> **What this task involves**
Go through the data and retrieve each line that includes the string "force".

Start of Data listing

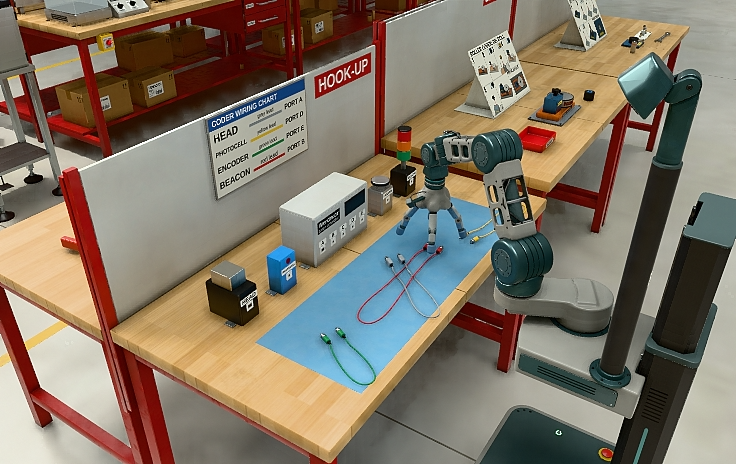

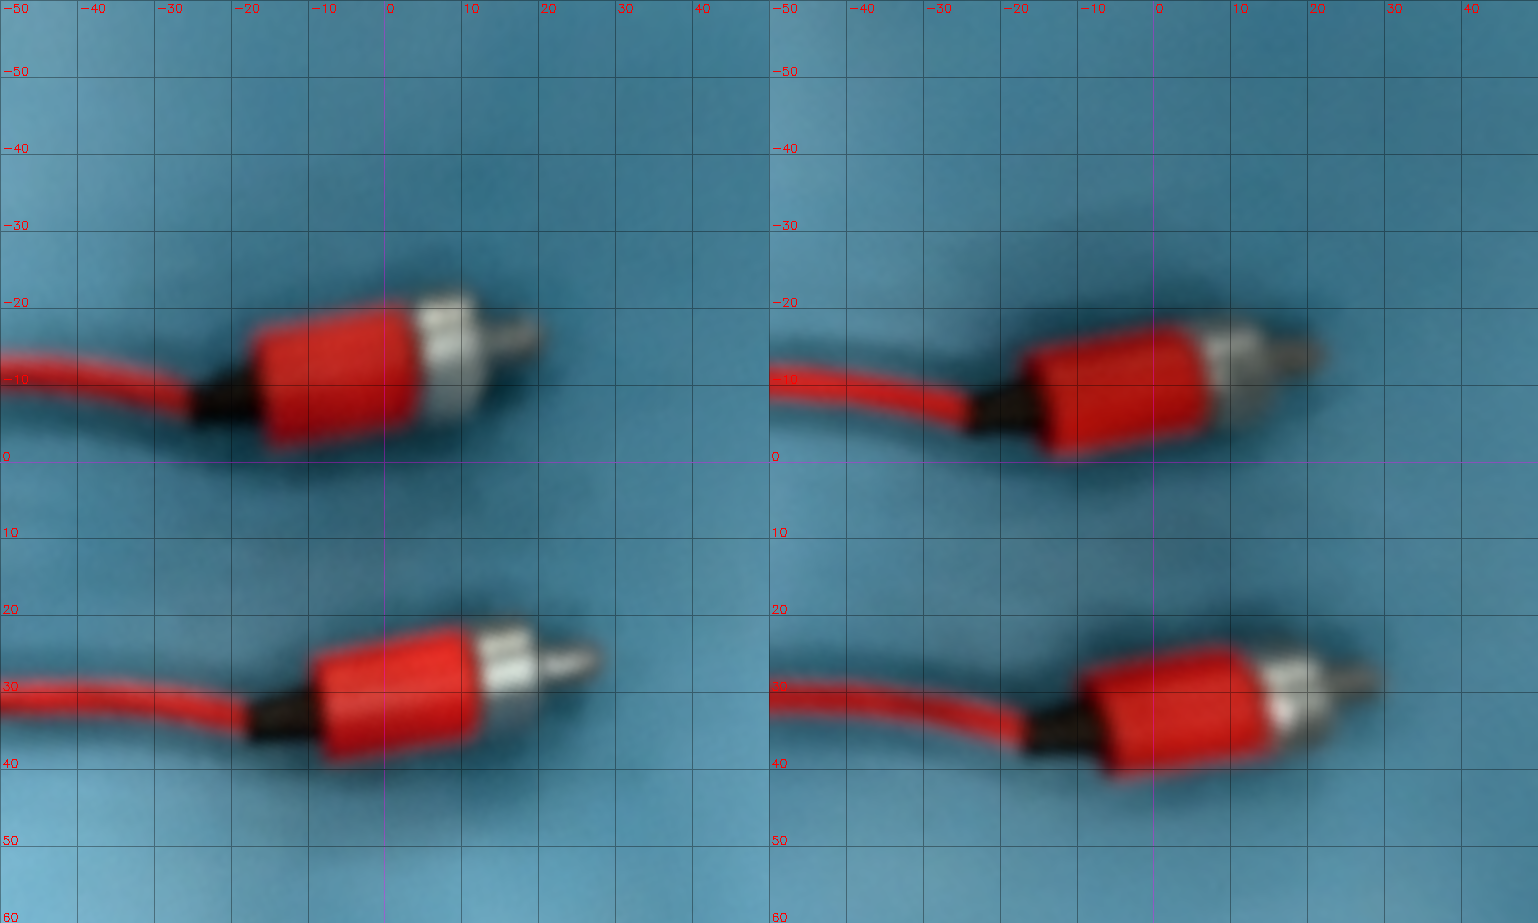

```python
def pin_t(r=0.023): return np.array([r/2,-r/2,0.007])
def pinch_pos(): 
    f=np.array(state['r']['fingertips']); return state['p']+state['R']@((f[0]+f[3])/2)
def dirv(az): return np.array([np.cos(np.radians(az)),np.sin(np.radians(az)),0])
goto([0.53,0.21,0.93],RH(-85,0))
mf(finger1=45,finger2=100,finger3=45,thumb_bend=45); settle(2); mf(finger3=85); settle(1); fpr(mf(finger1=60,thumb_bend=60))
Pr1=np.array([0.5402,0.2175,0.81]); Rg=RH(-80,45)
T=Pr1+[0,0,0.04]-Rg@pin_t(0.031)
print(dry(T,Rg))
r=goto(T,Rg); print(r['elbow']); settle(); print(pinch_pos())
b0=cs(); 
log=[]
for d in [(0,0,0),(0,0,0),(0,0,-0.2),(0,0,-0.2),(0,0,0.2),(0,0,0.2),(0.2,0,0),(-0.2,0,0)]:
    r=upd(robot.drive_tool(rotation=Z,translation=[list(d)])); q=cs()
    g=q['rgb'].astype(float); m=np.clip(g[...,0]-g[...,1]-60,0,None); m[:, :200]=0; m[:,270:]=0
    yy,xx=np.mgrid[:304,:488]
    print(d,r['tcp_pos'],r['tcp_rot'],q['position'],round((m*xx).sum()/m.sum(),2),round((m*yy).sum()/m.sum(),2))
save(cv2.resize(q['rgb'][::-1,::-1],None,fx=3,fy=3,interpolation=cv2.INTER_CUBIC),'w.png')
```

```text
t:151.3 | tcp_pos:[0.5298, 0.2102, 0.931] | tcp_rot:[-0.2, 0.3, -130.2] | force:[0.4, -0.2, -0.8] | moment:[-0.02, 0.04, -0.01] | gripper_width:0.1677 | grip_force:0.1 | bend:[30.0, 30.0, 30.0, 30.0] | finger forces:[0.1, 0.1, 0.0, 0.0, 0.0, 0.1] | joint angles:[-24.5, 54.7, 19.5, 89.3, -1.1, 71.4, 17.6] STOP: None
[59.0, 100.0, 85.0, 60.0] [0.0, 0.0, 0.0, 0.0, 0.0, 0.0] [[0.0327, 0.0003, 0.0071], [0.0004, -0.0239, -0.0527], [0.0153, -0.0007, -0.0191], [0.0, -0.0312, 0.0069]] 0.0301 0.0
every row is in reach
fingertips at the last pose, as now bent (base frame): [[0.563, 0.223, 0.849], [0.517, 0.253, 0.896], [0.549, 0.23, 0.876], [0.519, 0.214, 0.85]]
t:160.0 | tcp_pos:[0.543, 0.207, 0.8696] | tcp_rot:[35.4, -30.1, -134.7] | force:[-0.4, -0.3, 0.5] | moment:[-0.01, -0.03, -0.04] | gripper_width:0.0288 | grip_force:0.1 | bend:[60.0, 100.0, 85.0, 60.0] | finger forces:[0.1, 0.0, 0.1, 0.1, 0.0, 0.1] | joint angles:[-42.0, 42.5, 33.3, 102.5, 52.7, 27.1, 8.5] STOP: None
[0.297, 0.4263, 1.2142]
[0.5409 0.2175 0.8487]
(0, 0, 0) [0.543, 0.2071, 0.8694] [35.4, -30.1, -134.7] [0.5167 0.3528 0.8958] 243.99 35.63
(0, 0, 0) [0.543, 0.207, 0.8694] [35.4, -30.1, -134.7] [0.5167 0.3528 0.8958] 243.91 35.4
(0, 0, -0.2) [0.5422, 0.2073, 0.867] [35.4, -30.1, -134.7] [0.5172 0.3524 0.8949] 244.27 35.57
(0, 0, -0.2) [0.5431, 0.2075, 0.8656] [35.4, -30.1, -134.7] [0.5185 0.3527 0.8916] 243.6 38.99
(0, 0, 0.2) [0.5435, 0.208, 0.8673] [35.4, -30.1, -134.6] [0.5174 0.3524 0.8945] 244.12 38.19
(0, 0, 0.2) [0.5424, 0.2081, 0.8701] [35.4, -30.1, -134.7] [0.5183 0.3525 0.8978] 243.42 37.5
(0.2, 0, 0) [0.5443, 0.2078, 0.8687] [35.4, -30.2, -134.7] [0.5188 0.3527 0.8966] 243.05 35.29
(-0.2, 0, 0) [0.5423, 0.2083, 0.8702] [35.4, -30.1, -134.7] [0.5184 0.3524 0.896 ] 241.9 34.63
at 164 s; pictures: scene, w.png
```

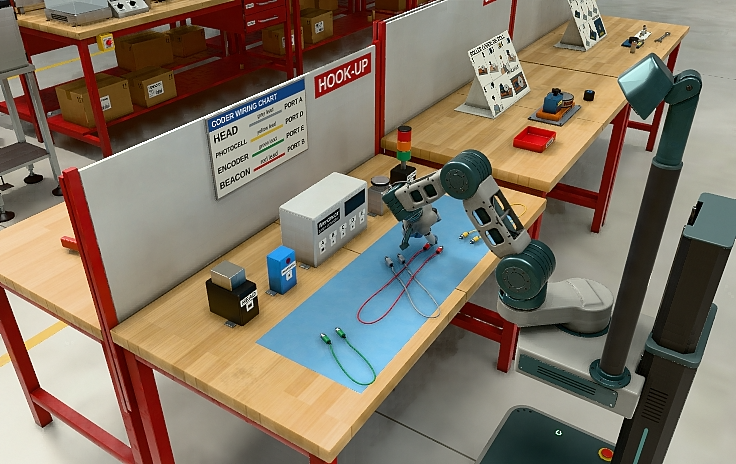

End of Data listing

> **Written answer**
t:151.3 | tcp_pos:[0.5298, 0.2102, 0.931] | tcp_rot:[-0.2, 0.3, -130.2] | force:[0.4, -0.2, -0.8] | moment:[-0.02, 0.04, -0.01] | gripper_width:0.1677 | grip_force:0.1 | bend:[30.0, 30.0, 30.0, 30.0] | finger forces:[0.1, 0.1, 0.0, 0.0, 0.0, 0.1] | joint angles:[-24.5, 54.7, 19.5, 89.3, -1.1, 71.4, 17.6] STOP: None
t:160.0 | tcp_pos:[0.543, 0.207, 0.8696] | tcp_rot:[35.4, -30.1, -134.7] | force:[-0.4, -0.3, 0.5] | moment:[-0.01, -0.03, -0.04] | gripper_width:0.0288 | grip_force:0.1 | bend:[60.0, 100.0, 85.0, 60.0] | finger forces:[0.1, 0.0, 0.1, 0.1, 0.0, 0.1] | joint angles:[-42.0, 42.5, 33.3, 102.5, 52.7, 27.1, 8.5] STOP: None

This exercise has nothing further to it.